The Difference Between Scientific Progress and Better Software

The year was 2005. Moneyball was a book, not a movie. In a dorm in New Jersey, two college classmates conspired to wager upon baseball games. One of the two completed a PhD in quantum physics, fell in love with a Brazilian woman in California, and roamed the South American countryside for years before embarking on a career at AE in BCI research. The other ate a few hoagies and landed on Wall St. in 2008. But I digress.

Predicting the outcomes of baseball games required a combination of domain knowledge and technical competency. In an age before ubiquitous GPUs, most computation occurred on a laptop. In an age before ready-made Python libraries for deep learning, the choice of algorithm greatly impacted the complexity of the problem. Informed, parsimonious definitions of parameters and architecture required significant a priori knowledge of what drives outcomes on the diamond.

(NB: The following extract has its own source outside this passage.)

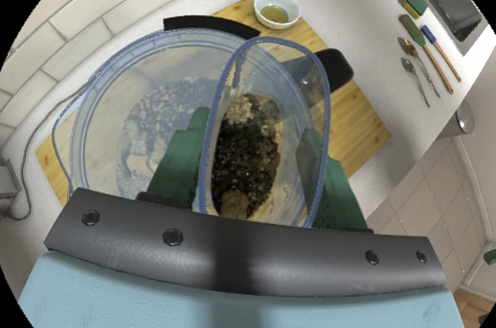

Turns out a childhood spent watching ESPN every morning and perusing a massive, physical tome that was the baseball encyclopedia was not entirely wasteful.

Modernity

Technology has advanced at an exponential pace, especially in the field of machine learning. Now, Keras, TensorFlow, PyTorch, and countless other libraries allow the composition of complex neural networks in short order. Amazon’s elastic cloud service offers near unlimited computational power for costs that even a pizza-and-beer-consuming collegian can manage.

This provides opportunities to replace domain knowledge with raw computational power. Were my friend and I to undertake the same problem in 2022, we could simply gather all available data for hundreds of thousands of historical baseball games, train an artificial neural network with as many layers as are required, and likely would produce an even more accurate model than the one that made us a few bucks in summers long ago.

But this approach has its own limitations.

Robustness

AE is currently developing machine learning algorithms for interpreting neural data. One such application under investigation is “thought-to-text.” A person with chronic paralysis is asked to attempt the motion required to write a letter upon a page. Of course, the paralysis prevents their hand from moving. In the meantime, data is collected from an array of electrodes implanted in their motor cortex. Finally, an algorithm decodes the patterns in neural data to estimate the velocity of their hand, or more precisely, the intended velocity.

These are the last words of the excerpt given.